1. Heartfelt good wishes for peace

Peace to all people and to all nations on earth! Peace, which the angels proclaimed to the shepherds on Christmas night, is a profound aspiration for everyone, for each individual and all peoples, and especially for those who most keenly suffer its absence. Among these whom I constantly keep in my thoughts and prayers, I would once again mention the over 250 million migrants worldwide, of whom 22.5 million are refugees. Pope Benedict XVI, my beloved predecessor, spoke of them as “men and women, children, young and elderly people, who are searching for somewhere to live in peace.”In order to find that peace, they are willing to risk their lives on a journey that is often long and perilous, to endure hardships and suffering, and to encounter fences and walls built to keep them far from their goal.

In a spirit of compassion, let us embrace all those fleeing from war and hunger, or forced by discrimination, persecution, poverty and environmental degradation to leave their homelands.

We know that it is not enough to open our hearts to the suffering of others.

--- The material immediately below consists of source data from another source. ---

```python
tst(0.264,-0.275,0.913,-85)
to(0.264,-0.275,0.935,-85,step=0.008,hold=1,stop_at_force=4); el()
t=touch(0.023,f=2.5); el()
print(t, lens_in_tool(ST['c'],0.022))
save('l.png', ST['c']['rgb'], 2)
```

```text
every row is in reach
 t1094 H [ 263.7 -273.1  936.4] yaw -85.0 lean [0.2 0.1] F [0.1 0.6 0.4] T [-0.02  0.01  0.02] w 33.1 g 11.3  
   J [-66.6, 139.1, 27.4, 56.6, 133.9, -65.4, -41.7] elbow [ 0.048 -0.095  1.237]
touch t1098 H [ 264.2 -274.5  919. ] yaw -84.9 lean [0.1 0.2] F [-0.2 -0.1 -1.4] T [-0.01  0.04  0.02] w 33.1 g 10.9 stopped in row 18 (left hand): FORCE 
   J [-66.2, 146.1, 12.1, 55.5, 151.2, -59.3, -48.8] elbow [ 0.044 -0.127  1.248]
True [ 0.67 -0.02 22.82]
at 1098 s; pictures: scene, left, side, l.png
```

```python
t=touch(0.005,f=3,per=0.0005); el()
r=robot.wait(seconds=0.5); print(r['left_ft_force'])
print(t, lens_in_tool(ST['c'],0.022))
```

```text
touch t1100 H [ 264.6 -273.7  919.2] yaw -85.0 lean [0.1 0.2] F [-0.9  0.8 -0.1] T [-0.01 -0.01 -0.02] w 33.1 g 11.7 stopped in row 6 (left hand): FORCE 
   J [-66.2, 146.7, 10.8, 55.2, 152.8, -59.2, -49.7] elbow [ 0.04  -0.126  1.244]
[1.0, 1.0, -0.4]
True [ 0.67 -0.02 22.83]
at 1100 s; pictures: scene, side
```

Much more remains to be done before our brothers and sisters can once again live peacefully in a safe home. Welcoming others requires concrete commitment, a network of assistance and goodwill, vigilant and sympathetic attention, the responsible management of new and complex situations that at times compound numerous existing problems, to say nothing of resources, which are always limited. By practicing the virtue of prudence, government leaders should take practical measures to welcome, promote, protect, integrate and, “within the limits allowed by a correct understanding of the common good, to permit [them] to become part of a new society.” Leaders have a clear responsibility towards their own communities, whose legitimate rights and harmonious development they must ensure, lest they become like the rash builder who miscalculated and failed to complete the tower he had begun to construct.

 

2. Why so many refugees and migrants?

As he looked to the Great Jubilee marking the passage of two thousand years since the proclamation of peace by the angels in Bethlehem, Saint John Paul II pointed to the increased numbers of displaced persons as one of the consequences of the “endless and horrifying sequence of wars, conflicts, genocides and ethnic cleansing” that had characterized the twentieth century. To this date, the new century has registered no real breakthrough: armed conflicts and other forms of organized violence continue to trigger the movement of peoples within national borders and beyond.

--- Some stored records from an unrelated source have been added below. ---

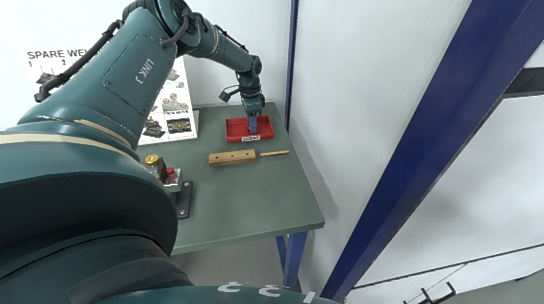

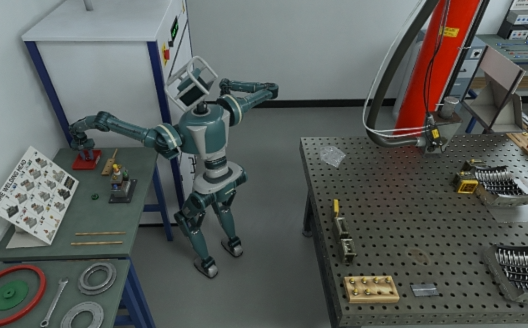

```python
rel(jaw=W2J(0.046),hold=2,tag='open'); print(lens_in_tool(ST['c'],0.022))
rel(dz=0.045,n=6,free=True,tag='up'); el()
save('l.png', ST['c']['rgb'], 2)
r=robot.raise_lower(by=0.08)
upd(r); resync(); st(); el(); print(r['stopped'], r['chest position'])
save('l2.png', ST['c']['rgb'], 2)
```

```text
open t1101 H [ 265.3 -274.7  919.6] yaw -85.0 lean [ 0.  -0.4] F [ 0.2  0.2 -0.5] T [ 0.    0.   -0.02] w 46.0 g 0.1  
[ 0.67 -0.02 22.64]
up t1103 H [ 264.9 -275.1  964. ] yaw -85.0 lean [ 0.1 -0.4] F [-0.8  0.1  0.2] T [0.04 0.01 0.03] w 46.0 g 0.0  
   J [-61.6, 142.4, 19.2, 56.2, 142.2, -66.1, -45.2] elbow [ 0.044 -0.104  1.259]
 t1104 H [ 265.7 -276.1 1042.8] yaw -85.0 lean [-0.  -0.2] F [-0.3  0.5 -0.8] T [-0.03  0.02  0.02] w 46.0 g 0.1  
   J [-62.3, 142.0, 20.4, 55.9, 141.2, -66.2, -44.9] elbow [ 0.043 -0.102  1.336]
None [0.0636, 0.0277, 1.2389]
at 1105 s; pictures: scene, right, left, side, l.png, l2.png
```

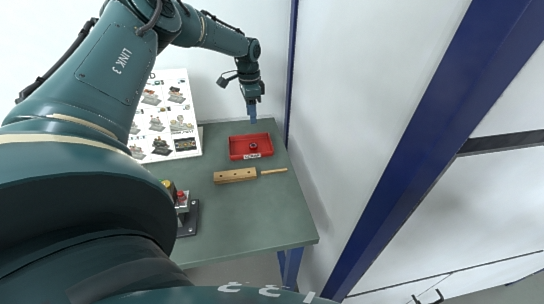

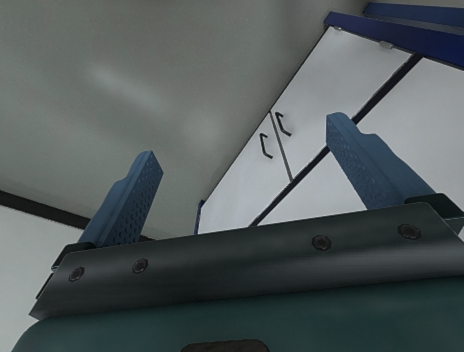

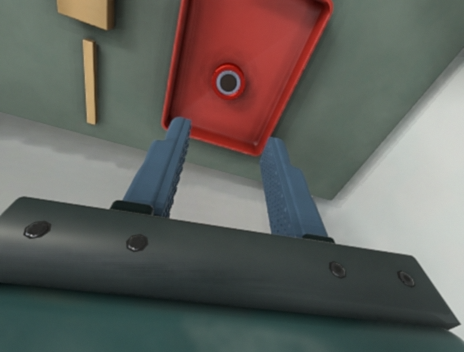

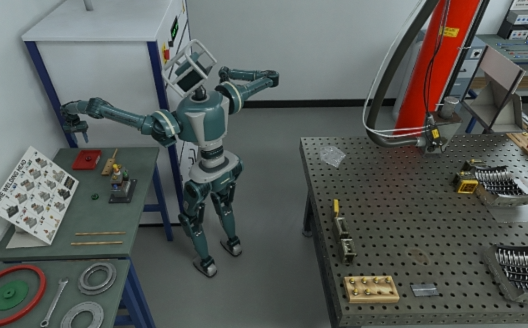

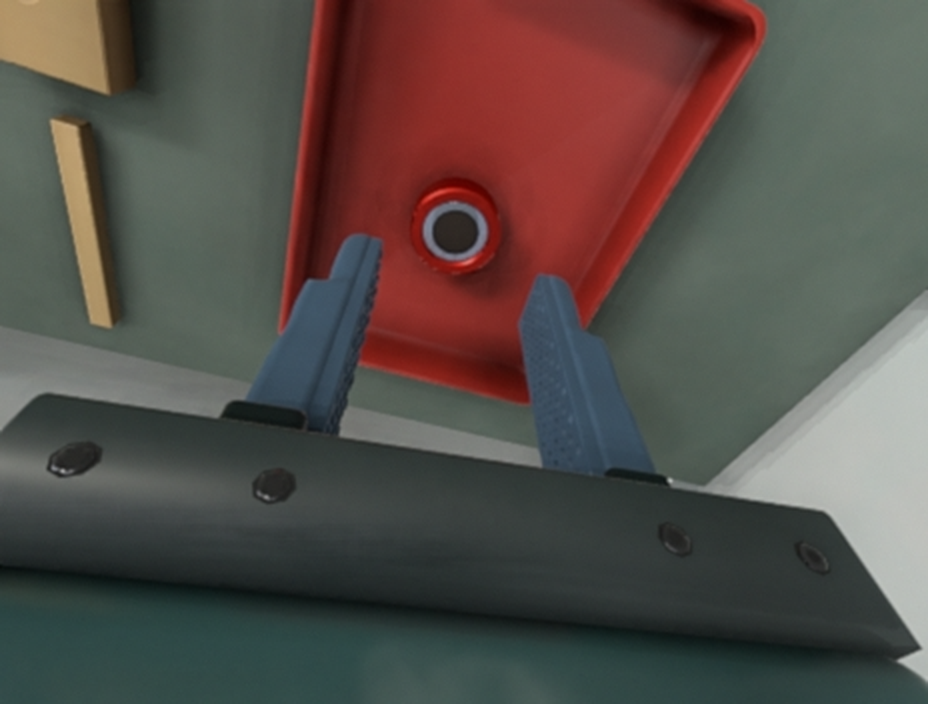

Yet people migrate for other reasons as well, principally because they “desire a better life, and not infrequently try to leave behind the ‘hopelessness’ of an unpromising future.” They set out to join their families or to seek professional or educational opportunities, for those who cannot enjoy these rights do not live in peace. Furthermore, as I noted in the Encyclical ‘Laudato Si, there has been “a tragic rise in the number of migrants seeking to flee from the growing poverty caused by environmental degradation”.

Most people migrate through regular channels. Some, however, take different routes, mainly out of desperation, when their own countries offer neither safety nor opportunity, and every legal pathway appears impractical, blocked or too slow.

Many destination countries have seen the spread of rhetoric decrying the risks posed to national security or the high cost of welcoming new arrivals, and thus demeaning the human dignity due to all as sons and daughters of God. Those who, for what may be political reasons, foment fear of migrants instead of building peace are sowing violence, racial discrimination and xenophobia, which are matters of great concern for all those concerned for the safety of every human being.

All indicators available to the international community suggest that global migration will continue for the future. Some consider this a threat. For my part, I ask you to view it with confidence as an opportunity to build peace.